Keeping information from people because we’d prefer not to admit a negative, or because we’d like to control them a certain way is not the same as communicating with honesty and respect that allows others to act effectively, safely and with a feeling of security.
We may not always be able to protect others from negative facts and outcomes when we commit to communicating with honesty, but we can communicate honesty with respect for the person we’re communicating with. We can consider context, how their understanding and view of the same picture differs from ours, and what they need to do with the information to achieve their own best outcomes.
When we communicate with honesty and respect as a matter of course, this starts to look and feel like integrity. Integrity is our ability to stand for what we believe and represent consistently, across the board, regardless of the arena, or the outcome, or who is present. Integrity adds another layer to how we affect other people’s sense of certainty. They may not always like what they hear or receive from us, but they know that it will be real, true, transparent, and delivered with care and respect.
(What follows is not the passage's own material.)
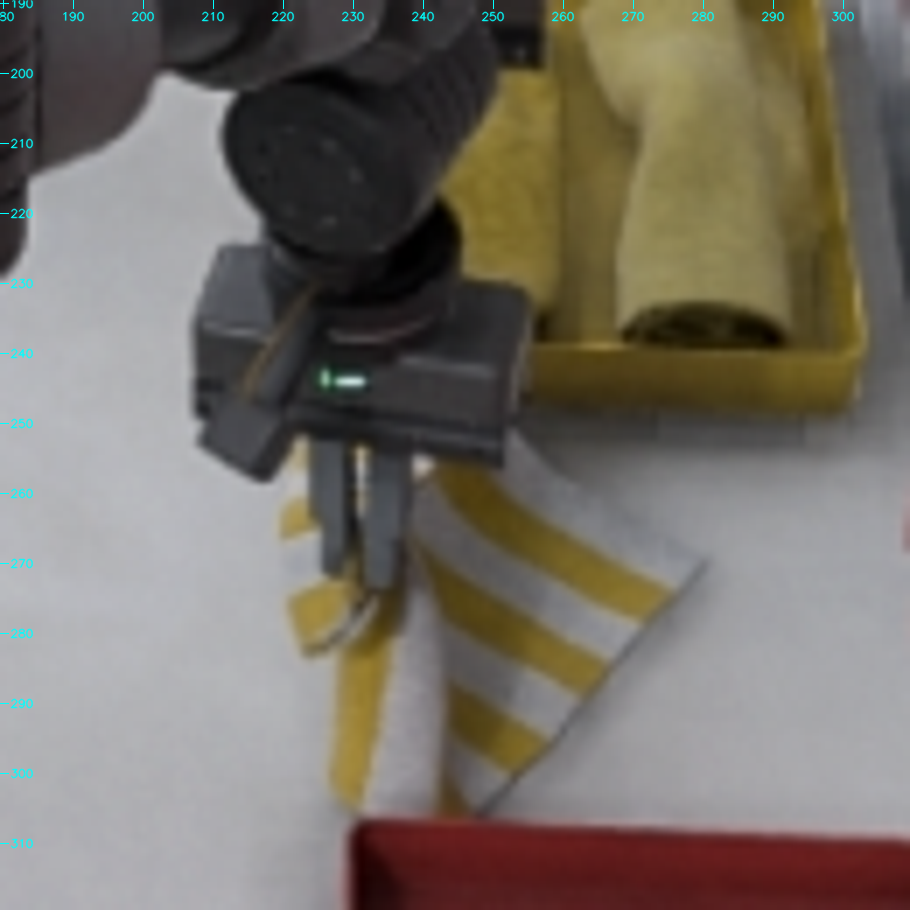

We build a consistency that allows people to grow to trust us.
We build an environment within which people can more calmly receive, process and act on what is real, even when that reality isn’t necessarily the way they would want it to be. We allow others to “step down” from their sneaky suspicions that they’re not getting the whole story, and from using their anxious energy to try and fill in the blank spaces with the worst-case scenario. We create an environment of mutual respect, where everyone’s voice is worth something, and where we can honour each other’s contribution. Perhaps best of all, we allow the energy of everyone involved to be channelled towards growth and forward movement because it’s no longer swirling around trying to identify misinformation.
Honesty, respect, integrity, and trust. They are inextricably linked. They are not easy to deliver. They require courage, consideration and care. But they are worth every ounce of that energy.